A blood test that reads the broken fragments of DNA floating in plasma spotted cancer across dozens of types with high specificity in a large validation study. In asymptomatic volunteers, though, it caught only about half of tumors.

When a cell dies, it does not vanish cleanly. It spills its DNA into the bloodstream, chopped into short pieces by the machinery of cell death. Tumor cells die messily and often, and the fragments they leave behind are cut in slightly different ways than the ones shed by healthy tissue. That difference is faint. It is also, it turns out, readable.

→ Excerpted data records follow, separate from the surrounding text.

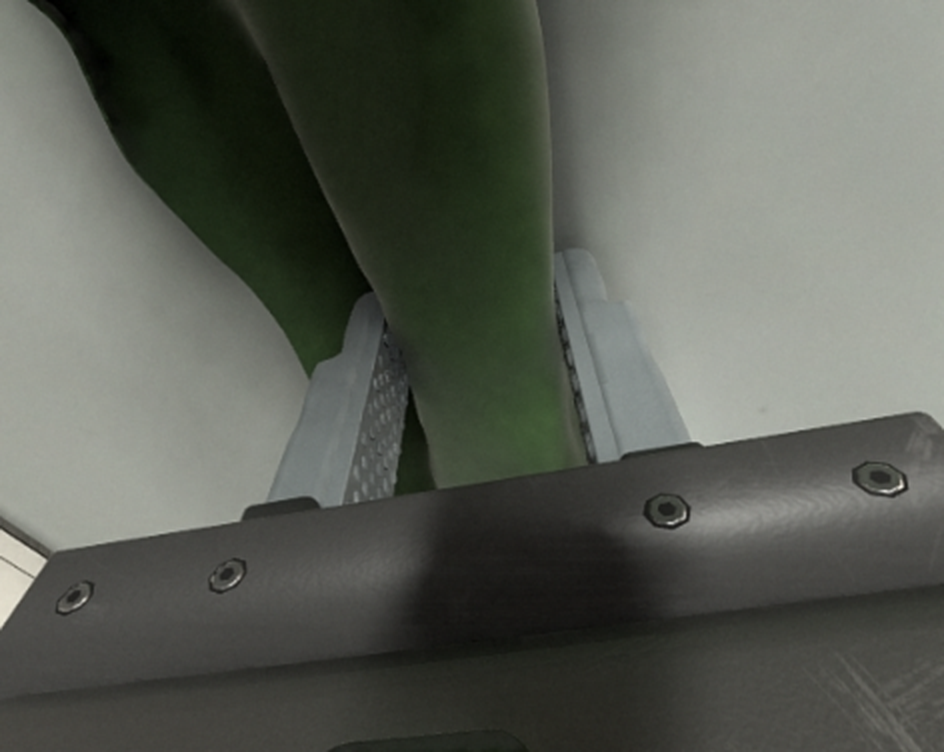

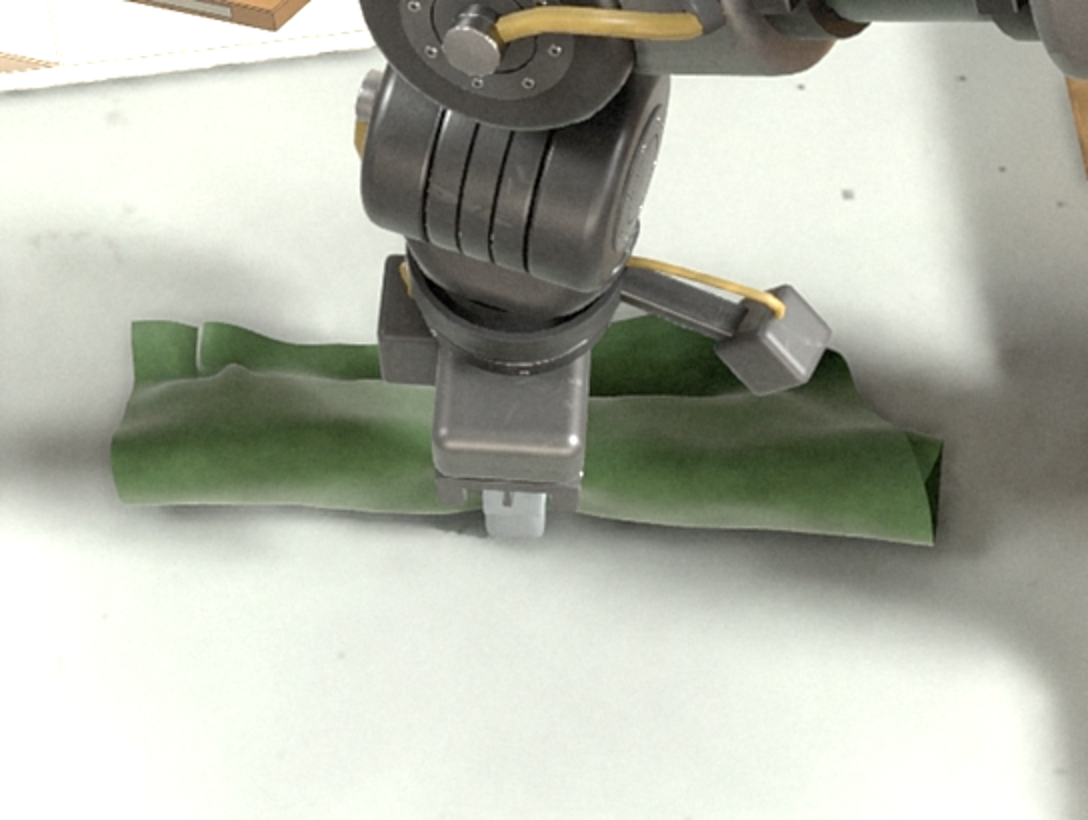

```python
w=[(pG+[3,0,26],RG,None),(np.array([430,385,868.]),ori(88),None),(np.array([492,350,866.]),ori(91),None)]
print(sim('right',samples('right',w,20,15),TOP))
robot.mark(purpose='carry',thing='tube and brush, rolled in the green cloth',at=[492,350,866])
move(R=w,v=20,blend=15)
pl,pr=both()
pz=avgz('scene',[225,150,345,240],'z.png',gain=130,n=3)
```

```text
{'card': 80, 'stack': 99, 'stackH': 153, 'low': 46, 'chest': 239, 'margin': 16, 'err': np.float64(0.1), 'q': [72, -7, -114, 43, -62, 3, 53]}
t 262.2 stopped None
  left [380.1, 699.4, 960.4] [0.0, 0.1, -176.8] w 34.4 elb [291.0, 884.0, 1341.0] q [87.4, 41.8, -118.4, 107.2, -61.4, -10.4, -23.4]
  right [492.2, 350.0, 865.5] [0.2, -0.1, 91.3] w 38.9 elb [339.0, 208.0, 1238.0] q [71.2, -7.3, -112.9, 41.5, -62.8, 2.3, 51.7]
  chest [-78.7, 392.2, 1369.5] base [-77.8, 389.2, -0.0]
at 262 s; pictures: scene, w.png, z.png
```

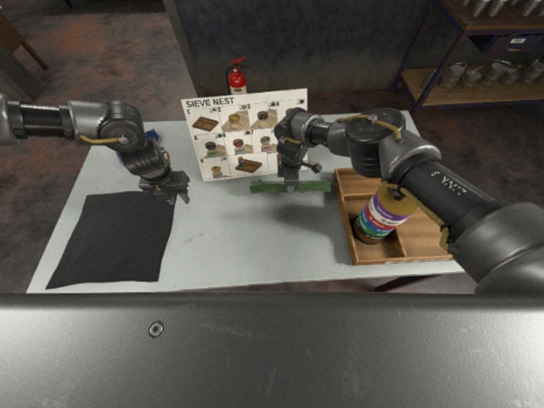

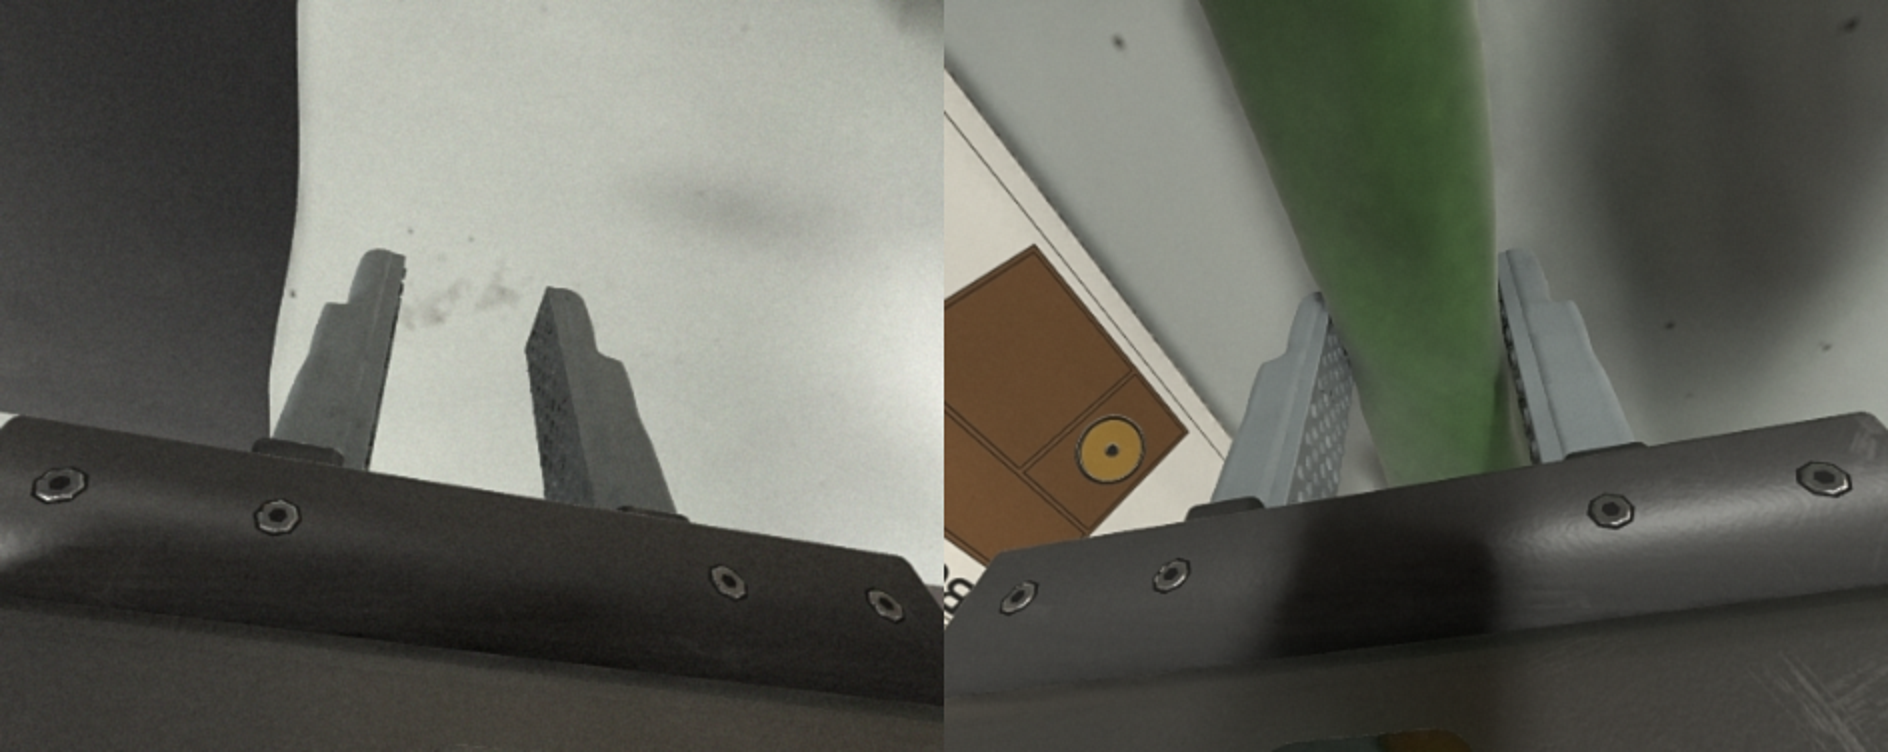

A team led by researchers at Nanjing Geneseeq Technology, working with more than two dozen Chinese hospitals, built a blood test that listens for those signatures across many cancers at once. The idea behind such a test is simple to state and hard to deliver: draw one tube of blood, sequence the free-floating DNA in the plasma, and decide whether any of it looks like it came from a tumor. The study appeared in Nature Medicine in May 2025.
Most cancer blood tests hunt for mutations, the misspellings in tumor DNA. This one does that too, but it leans harder on what the field calls fragmentomics. Instead of only asking what the DNA says, it asks how it was cut: how long the pieces are, where the breaks fall, which spots at the ends of each fragment show up again and again. Healthy cells and cancer cells package and dismantle their genomes differently, so the debris carries a kind of fingerprint even when the actual sequence looks ordinary.
The researchers combined several of these fragment-based clues with genetic ones, all pulled from whole-genome sequencing of plasma. Then they trained the system to answer two questions. Is there cancer here at all? And if so, where in the body did it start? That second question matters. A positive result that cannot point to an organ leaves a patient facing a full-body search.
In an independent validation group of 677 people already diagnosed with cancer and 687 without, the test correctly flagged 87.4 percent of the cancers. It gave a clean all-clear to 97.8 percent of the people who did not have cancer, meaning false alarms were rare. When it did detect a tumor, it named the correct tissue of origin about 82 percent of the time.
Those are the headline figures, and they are good. But the more telling test came from a different group. The team also ran the assay on 3,724 people who felt fine and had walked in for routine screening, not because anyone suspected disease. There, the test caught 53.5 percent of the cancers that were eventually found. Specificity held up at 98.1 percent, so it still was not crying wolf. It simply missed close to half of the tumors present in people who had no symptoms.
That gap is not a flaw so much as a fact about the problem. Sick people who already have a diagnosis tend to carry more tumor DNA in their blood, which makes the signal louder and easier to catch. In someone with a small, early, symptomless cancer, there may be only a whisper of tumor DNA to find. The encouraging detail is that most of what the test did catch in the healthy group was early-stage disease, which is exactly where catching it early changes outcomes.
A screening test lives or dies by what happens after the result, and this study cannot yet tell us that. The asymptomatic arm is described as preliminary, and following those thousands of people over years is the only way to learn whether a positive result led to a cure that would otherwise have been missed, or to needless scans, biopsies, and worry. A test that finds cancers which never would have caused harm can do damage of its own.
There are narrower cautions too. The work was done in Chinese hospitals, so the cancer types and genetic backgrounds may not map onto other populations without fresh validation. Roughly half of tumors in symptomless people slipped through, which means a clean result cannot be treated as an all-clear. And the study reports how the test performed, not whether using it actually saves lives, which is a separate and much longer question.
Still, the direction is clear. For years the promise of a single blood draw that screens for many cancers has run ahead of the evidence. This is one of the larger, more carefully checked steps toward closing that gap, with honest numbers about where it works and where it does not. The next move is out of the laboratory and into long trials that watch real people over real time, to see whether reading the debris of dying cells changes what happens to the living.